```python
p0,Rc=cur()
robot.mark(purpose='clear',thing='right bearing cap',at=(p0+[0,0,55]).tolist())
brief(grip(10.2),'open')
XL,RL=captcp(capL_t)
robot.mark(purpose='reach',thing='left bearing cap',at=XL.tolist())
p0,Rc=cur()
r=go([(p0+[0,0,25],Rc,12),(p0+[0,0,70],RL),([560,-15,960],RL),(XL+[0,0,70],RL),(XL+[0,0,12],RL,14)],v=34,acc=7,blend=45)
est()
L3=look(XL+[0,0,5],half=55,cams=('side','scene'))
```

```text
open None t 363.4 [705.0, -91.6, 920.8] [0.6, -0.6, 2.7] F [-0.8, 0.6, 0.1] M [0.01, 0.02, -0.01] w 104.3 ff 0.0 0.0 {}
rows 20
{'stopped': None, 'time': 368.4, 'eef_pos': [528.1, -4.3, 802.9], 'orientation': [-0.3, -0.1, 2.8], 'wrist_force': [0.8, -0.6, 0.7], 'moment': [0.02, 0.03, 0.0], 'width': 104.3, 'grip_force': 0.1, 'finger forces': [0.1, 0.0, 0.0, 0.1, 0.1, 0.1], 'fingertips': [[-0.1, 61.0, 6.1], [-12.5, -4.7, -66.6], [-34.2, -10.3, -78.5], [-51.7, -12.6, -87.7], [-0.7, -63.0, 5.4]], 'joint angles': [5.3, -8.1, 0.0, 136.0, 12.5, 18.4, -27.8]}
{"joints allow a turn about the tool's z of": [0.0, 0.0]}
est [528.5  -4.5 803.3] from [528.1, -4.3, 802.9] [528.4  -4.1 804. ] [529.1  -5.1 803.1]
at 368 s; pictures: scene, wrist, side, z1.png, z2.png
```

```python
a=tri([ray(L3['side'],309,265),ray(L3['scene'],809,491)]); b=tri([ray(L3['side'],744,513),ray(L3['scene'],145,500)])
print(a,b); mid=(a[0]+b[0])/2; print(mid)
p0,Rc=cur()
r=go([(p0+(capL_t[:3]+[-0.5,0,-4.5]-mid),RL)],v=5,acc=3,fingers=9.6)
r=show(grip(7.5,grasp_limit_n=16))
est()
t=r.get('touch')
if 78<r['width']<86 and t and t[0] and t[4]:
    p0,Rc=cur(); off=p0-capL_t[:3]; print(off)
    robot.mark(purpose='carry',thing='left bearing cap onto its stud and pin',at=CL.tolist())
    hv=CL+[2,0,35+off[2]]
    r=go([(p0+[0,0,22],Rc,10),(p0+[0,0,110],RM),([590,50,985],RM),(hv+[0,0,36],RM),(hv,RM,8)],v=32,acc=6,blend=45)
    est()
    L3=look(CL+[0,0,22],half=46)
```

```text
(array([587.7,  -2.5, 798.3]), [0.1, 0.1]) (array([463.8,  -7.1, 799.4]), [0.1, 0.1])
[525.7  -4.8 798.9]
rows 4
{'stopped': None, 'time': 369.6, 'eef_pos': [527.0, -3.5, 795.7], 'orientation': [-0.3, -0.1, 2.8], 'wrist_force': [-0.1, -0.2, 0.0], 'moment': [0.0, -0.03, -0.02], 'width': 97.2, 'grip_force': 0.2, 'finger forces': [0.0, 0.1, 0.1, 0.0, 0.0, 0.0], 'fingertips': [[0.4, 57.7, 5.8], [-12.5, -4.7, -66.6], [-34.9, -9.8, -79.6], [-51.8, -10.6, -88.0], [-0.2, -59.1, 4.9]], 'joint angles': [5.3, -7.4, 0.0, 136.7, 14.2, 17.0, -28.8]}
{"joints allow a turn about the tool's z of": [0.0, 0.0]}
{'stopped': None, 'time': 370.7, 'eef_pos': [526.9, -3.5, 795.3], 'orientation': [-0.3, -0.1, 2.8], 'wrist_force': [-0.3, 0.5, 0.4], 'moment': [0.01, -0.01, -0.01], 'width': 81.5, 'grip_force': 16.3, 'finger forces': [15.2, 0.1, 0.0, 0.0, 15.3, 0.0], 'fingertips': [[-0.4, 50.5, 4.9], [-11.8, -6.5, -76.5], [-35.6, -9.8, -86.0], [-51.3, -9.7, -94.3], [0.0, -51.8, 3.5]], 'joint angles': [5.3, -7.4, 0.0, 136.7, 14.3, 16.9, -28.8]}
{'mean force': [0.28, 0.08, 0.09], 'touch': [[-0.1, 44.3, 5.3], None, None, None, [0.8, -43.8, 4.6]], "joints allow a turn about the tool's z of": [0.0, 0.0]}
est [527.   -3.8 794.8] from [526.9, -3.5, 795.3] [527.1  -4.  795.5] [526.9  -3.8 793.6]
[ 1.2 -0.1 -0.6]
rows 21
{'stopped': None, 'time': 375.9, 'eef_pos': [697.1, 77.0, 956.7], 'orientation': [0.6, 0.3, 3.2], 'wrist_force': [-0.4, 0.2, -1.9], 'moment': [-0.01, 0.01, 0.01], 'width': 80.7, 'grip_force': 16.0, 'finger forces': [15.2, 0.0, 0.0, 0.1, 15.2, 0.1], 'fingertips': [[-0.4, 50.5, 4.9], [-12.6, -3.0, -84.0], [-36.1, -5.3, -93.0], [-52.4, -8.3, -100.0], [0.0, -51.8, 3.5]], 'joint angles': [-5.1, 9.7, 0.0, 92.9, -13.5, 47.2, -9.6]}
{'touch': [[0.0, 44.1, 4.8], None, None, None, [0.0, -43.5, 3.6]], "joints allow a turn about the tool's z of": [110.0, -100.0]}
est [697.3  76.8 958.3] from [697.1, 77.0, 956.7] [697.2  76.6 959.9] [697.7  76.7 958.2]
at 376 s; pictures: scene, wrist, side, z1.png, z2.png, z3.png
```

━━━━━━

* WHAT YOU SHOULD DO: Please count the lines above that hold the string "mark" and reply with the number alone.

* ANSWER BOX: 3